Pablo Schumm: Genau! Wir haben aber auch schon Villenanlagen in Spanien errichtet und verschiedenste Photovoltaikprojekte umgesetzt, auch wenn dieser Geschäftsbereich von uns derzeit nicht besonders nachdrücklich weiterverfolgt wird, schlicht weil die wirtschaftlichen Rahmenbedingungen dafür nicht überzeugen. Trotzdem haben wir einige Grundstücke in petto, für die wir interessante Konzepte entwickeln könnten, sobald sich das ändert.
Wirtschaftsforum: Wie nehmen Sie die aktuelle Marktlage bei Ihren Microapartments wahr?
Pablo Schumm: Gerade setze ich mein erstes eigenes Bauvorhaben um: In der Universitätsstraße in Bayreuth errichten wir ein Studentenwohnheim mit insgesamt 141 Wohneinheiten. Derzeit befinden wir uns in der Rohbauphase, seit gut drei Wochen läuft der Abverkauf. Bisher konnten wir unsere Vorverkaufsquoten planmäßig erfüllen, was uns sehr freut. Trotzdem sind wir weit von den einstigen Boomzeiten entfernt, als man den Vertrieb fast ein bisschen bremsen musste. Der zentrale Engpass liegt dabei nicht einmal in einer rückläufigen Kundennachfrage, sondern vielmehr in der Zurückhaltung der Banken bei der Kreditvergabe.
Wirtschaftsforum: Worauf kommt es bei werthaltigen Microapartments besonders an?
Pablo Schumm: In erster Linie muss der Standort zum Objekt passen – denn den kann man hinterher nicht mehr verändern. Die zentrale Herausforderung besteht für uns darin, eine Immobilie getreu unserem starken Qualitätsversprechen zu errichten, ohne dass dabei die Kosten aus dem Ruder laufen. Unsere Objekte sollen sich durch eine gute Lebensqualität auszeichnen – etwa mit einer ansprechenden Fassade und einem attraktiven Nutzungskonzept –, gleichzeitig aber auch eine einträgliche Rendite für die Investoren sicherstellen. Beides scheint uns zu gelingen: Denn während teilweise über 100 Menschen auf den Wartelisten für einen Platz in einem unserer Objekte stehen, erwerben auch viele Kapitalanleger gerne eine zweite oder dritte Immobilie von uns, wenn wir wieder mit einem neuen Projekt an den Start gehen.

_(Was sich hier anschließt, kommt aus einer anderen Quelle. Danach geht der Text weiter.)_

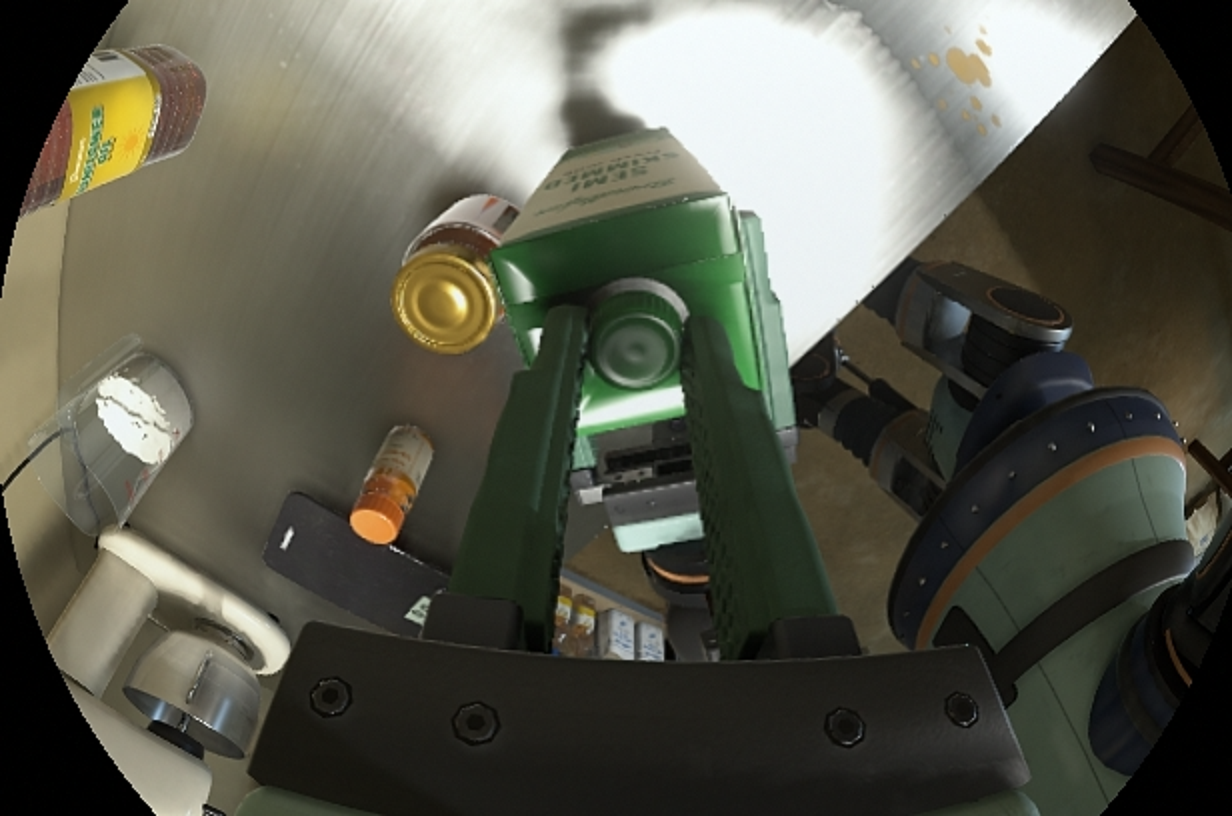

Wirtschaftsforum: Mit welchen Innovationen beschäftigt sich die Classic Unternehmensgruppe derzeit?
Pablo Schumm: Wir werden die Usability unserer Objekte noch weiter verbessern – beispielsweise mit einer Lösung, mit der die Gemeinschaftsräume in unseren Studentenapartments einfach per App gebucht werden können. Auch die Hausverwaltung soll technologisch noch nahtloser integriert werden. Zudem möchten wir noch attraktivere Sportangebote in den Objekten schaffen. Als wegweisend betrachten wir dabei unser my-room-active-Konzept, das wir in München umgesetzt haben. Darüber hinaus sehen wir attraktive Möglichkeiten, um uns perspektivisch auch über Deutschland hinaus zu engagieren – in der Schweiz betreiben wir beispielsweise bereits ein eigenes Unternehmen. Aber auch in anderen europäischen Ländern sehen wir eine starke Nachfrage nach deutschen Baustandards, mit denen wir dort nachhaltig überzeugen könnten.

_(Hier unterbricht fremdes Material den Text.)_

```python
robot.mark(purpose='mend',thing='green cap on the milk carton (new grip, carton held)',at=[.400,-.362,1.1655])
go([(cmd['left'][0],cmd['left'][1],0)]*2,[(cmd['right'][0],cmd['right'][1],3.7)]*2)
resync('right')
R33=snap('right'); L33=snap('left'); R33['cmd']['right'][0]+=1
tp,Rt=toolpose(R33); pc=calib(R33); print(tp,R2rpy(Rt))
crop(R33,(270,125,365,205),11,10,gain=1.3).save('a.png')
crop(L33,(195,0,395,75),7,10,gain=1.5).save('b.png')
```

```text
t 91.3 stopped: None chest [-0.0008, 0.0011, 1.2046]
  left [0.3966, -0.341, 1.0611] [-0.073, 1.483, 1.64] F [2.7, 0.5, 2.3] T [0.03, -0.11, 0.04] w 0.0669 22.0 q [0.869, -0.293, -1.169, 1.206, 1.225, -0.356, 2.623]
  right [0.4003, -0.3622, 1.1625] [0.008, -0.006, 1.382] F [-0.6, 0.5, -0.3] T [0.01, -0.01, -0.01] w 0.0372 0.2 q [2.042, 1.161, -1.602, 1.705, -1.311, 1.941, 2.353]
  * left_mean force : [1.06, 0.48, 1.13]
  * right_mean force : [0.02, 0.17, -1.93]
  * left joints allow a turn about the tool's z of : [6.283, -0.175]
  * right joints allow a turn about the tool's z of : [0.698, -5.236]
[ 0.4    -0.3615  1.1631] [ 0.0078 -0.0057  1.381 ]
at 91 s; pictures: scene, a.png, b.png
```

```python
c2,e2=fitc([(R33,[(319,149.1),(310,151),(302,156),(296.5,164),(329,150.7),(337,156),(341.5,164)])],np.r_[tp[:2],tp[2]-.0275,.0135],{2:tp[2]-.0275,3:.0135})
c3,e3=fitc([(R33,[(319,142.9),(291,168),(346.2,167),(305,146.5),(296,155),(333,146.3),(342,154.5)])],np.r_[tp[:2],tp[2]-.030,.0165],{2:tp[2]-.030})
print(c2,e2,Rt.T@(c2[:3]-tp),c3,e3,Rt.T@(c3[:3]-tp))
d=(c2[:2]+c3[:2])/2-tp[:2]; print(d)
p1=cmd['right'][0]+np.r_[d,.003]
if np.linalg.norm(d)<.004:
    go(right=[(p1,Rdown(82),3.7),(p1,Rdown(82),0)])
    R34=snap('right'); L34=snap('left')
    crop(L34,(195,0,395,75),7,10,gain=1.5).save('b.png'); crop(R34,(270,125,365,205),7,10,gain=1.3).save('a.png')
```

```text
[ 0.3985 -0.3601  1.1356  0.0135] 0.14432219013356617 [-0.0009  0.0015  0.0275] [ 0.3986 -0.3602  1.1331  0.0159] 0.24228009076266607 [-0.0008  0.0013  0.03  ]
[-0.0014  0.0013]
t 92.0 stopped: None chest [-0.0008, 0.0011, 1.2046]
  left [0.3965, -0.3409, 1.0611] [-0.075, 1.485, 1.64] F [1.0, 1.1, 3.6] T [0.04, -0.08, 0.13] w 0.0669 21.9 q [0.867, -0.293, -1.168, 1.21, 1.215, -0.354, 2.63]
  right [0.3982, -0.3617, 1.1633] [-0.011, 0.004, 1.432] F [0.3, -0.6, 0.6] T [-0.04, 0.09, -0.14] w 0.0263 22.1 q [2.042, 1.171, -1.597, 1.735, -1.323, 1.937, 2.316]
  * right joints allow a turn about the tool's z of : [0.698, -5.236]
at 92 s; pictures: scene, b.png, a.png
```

Wirtschaftsforum: Was könnte man derweil in Deutschland tun, damit mehr dringend benötigter Wohnraum geschaffen werden kann?

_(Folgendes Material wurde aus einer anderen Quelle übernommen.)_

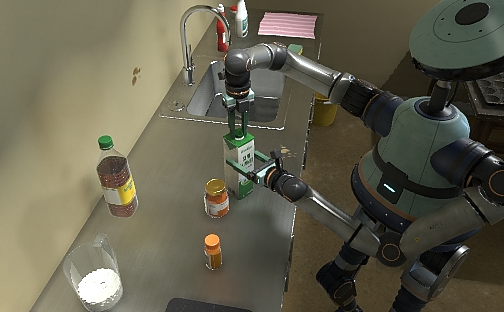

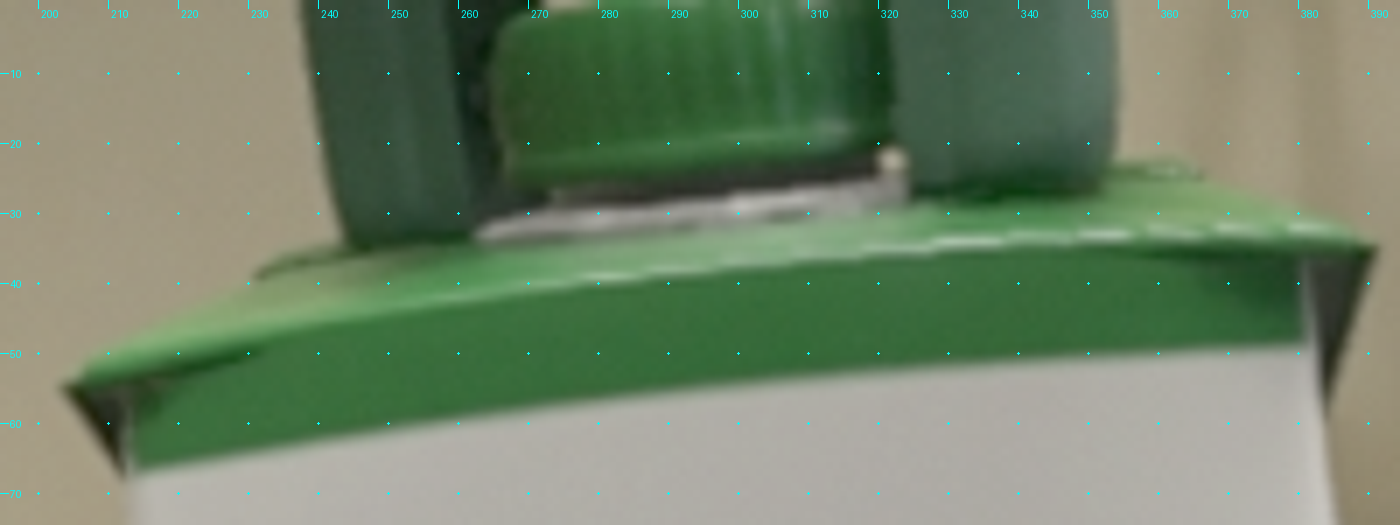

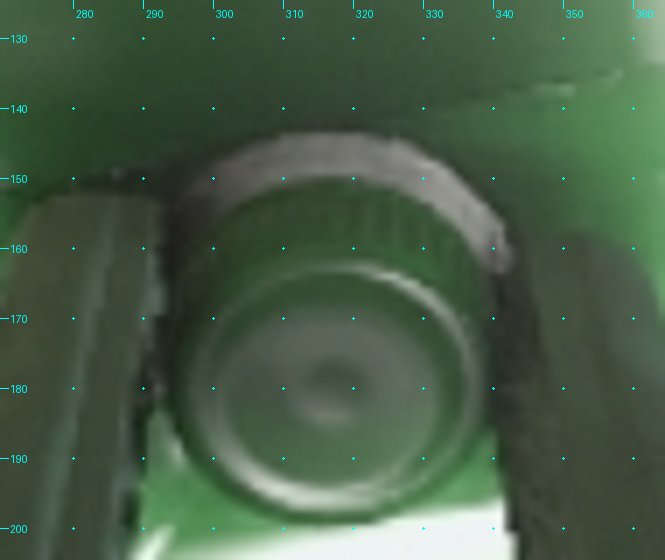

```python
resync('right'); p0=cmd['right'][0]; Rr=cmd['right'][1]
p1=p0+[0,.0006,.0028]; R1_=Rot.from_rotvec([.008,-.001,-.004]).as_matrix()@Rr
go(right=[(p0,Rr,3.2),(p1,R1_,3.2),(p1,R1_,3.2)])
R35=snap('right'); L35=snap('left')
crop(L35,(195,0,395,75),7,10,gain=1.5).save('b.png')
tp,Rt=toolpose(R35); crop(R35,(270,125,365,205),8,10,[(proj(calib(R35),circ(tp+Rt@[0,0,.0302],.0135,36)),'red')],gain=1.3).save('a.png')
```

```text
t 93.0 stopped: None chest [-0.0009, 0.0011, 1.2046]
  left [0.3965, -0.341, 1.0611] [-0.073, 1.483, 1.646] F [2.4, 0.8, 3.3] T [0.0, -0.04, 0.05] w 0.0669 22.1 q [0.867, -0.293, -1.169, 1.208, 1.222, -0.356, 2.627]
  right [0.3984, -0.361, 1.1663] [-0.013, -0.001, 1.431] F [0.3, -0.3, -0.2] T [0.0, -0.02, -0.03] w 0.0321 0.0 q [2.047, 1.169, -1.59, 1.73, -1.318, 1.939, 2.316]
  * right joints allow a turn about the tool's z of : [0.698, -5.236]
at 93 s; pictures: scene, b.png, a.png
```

Pablo Schumm: Die vielfältigen Vorschriften und die langwierigen Genehmigungsprozesse verzögern und verteuern Bauprojekte leider weiterhin spürbar. Der Bauturbo der Bundesregierung ist ein sinnvoller Ansatz, um diesem Problem zu begegnen – doch er muss von den Kommunen dann auch umgesetzt werden. Das ist aber leider noch nicht in jeder Stadt angekommen. Wir erleben immer wieder, wie von der Verwaltung an jahrzehntealten Bebauungsplänen festgehalten wird, die zu den heutigen Anforderungen überhaupt nicht mehr passen – mit dem Ergebnis, dass ungenutzte Grundstücke, auf denen Hunderte Wohneinheiten entstehen könnten, weiter brach liegen. Das sind vertane Chancen.